It's toxic, unhealthy and needs to be talked about.

Or, if you are as unhappy as you have been since the days you joined sf and complained about lack of sex, find a different partner. End it, move on, finish the nonsense, stop making excuses and just go.

Relationships end for far less than a dead bedroom, which yours has been for years.
My bedroom hasn't been dead for years....?
I dont know where you got that impression, Ive often reported ebbs and flows in our sex life. Ive come to the temporary conclusion with other issues out of the way, that valid health issues, and mutual lack of opportunity/privacy necessitate compromise. We've had the talks. Ive gotten a chance to explain my frustrations, she, her fears. We've been in a good place henceforth, sure Id love more sex, but my dissatisfaction isn't with her it's for the situation out of either of our respective controls.
She's working with doctors, and despite my physical frustrations, I play my part in supporting her and keeping the sexual pressure off of her.

Had we just been going along and I wasnt paying attention during our normal 3-3.5wk cycle there wouldnt be a thread to post.

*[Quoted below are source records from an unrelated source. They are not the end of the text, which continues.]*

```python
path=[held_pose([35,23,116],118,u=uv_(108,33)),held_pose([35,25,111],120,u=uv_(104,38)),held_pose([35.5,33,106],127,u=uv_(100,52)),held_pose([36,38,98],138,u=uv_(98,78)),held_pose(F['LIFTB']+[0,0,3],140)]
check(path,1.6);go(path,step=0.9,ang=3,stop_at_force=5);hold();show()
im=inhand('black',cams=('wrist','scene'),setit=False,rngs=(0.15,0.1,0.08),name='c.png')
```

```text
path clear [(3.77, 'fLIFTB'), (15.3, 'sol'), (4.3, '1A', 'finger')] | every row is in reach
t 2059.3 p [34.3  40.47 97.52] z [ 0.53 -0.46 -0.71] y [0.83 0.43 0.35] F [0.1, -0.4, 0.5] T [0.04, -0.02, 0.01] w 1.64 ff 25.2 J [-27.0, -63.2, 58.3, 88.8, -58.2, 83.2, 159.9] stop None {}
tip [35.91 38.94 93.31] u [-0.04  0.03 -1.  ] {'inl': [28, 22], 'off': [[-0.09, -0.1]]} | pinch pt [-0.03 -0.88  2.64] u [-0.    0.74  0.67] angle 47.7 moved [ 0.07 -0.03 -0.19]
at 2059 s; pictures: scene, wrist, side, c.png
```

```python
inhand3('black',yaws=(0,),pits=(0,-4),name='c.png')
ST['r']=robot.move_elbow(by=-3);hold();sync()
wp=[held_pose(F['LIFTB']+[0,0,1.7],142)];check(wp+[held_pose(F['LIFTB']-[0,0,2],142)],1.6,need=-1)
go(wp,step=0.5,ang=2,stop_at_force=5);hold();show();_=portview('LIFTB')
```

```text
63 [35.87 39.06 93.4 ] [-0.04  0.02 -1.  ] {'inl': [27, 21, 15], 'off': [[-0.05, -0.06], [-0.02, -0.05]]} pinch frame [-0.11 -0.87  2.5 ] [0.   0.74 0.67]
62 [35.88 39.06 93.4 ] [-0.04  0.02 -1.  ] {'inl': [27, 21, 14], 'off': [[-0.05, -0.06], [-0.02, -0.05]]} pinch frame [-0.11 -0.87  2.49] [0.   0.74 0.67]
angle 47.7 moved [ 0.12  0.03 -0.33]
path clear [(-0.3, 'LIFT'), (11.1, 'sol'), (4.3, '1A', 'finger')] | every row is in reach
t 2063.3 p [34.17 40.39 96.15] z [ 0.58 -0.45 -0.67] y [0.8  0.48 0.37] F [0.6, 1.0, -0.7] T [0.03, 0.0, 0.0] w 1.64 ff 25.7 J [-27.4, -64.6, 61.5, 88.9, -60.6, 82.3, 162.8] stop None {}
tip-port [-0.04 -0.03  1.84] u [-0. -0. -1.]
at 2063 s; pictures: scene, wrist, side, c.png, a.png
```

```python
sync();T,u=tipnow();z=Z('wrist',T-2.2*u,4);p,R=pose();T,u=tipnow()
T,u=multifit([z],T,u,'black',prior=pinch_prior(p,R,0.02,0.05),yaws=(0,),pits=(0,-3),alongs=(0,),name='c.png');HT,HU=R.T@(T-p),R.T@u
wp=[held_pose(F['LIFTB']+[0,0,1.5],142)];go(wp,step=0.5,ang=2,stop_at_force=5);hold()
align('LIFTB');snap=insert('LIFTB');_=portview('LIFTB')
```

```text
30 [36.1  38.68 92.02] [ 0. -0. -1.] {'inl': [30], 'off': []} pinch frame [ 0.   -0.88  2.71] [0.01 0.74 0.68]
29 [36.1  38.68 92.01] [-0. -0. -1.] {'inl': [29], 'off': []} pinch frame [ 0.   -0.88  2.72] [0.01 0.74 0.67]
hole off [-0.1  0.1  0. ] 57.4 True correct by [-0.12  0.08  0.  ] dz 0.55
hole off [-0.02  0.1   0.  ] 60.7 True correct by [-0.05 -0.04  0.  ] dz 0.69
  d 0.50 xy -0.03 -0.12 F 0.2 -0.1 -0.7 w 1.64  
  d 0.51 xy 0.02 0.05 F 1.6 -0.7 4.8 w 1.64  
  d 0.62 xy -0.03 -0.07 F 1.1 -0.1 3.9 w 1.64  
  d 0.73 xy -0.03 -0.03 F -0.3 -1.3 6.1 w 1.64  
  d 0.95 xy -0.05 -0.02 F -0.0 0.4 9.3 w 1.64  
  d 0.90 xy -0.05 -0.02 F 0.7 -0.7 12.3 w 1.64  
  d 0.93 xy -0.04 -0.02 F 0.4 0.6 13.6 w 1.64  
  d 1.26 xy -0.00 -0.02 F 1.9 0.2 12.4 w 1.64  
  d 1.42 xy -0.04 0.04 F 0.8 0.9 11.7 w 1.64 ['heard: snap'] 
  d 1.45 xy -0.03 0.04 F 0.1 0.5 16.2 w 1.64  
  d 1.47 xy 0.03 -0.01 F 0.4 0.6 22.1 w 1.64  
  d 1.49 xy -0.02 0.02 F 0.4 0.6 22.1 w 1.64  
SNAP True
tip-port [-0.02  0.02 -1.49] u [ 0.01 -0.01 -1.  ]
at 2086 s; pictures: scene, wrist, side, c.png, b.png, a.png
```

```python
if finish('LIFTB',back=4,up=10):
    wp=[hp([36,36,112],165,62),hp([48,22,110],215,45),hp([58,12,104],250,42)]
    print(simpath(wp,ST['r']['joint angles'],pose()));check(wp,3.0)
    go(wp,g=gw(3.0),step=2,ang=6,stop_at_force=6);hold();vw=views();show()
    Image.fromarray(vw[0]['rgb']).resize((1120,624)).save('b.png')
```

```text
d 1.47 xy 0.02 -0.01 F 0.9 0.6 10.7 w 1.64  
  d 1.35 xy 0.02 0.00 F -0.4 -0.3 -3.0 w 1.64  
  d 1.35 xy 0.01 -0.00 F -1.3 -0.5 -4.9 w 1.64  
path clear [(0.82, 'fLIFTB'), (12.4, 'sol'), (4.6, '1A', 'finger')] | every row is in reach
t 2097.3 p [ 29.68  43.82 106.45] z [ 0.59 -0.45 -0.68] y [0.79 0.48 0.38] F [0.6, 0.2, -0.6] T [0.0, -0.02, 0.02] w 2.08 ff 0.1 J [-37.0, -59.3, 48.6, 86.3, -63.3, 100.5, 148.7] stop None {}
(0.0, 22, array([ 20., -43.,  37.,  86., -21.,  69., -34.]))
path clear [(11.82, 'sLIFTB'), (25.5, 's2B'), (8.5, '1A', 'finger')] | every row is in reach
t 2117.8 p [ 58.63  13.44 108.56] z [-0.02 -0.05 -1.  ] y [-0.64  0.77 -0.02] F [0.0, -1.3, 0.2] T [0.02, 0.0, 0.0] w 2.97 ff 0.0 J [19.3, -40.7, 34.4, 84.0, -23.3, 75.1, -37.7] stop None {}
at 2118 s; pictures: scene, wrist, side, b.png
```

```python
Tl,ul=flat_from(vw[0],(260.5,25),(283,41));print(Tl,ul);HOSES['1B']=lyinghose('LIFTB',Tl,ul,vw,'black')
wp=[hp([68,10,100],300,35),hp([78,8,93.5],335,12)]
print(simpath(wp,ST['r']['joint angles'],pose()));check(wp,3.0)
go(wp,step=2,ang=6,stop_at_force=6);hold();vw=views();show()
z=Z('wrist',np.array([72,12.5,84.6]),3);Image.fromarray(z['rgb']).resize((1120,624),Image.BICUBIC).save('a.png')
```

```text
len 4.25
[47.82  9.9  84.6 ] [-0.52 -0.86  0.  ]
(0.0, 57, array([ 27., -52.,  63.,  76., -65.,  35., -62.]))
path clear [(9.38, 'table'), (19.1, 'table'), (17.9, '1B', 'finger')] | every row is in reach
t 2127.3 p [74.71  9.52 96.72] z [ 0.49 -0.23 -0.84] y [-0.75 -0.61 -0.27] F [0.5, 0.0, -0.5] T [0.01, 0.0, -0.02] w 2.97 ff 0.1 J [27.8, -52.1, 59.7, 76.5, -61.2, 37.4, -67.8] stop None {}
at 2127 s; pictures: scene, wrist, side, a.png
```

Honestly with knowledge of available opportunity/privacy and health issues involved, though not explicitly satisfied, I can suck it up like an adult.
Having posted so much, I figured this process was made known, but knowing there was some private conversations involved perhaps that wasnt made clear...or people are cherry picking what they will of my posts...either way TL; DR Dissatisfaction is a reality of adult life, the current sexual frequency wasnt the issue but context.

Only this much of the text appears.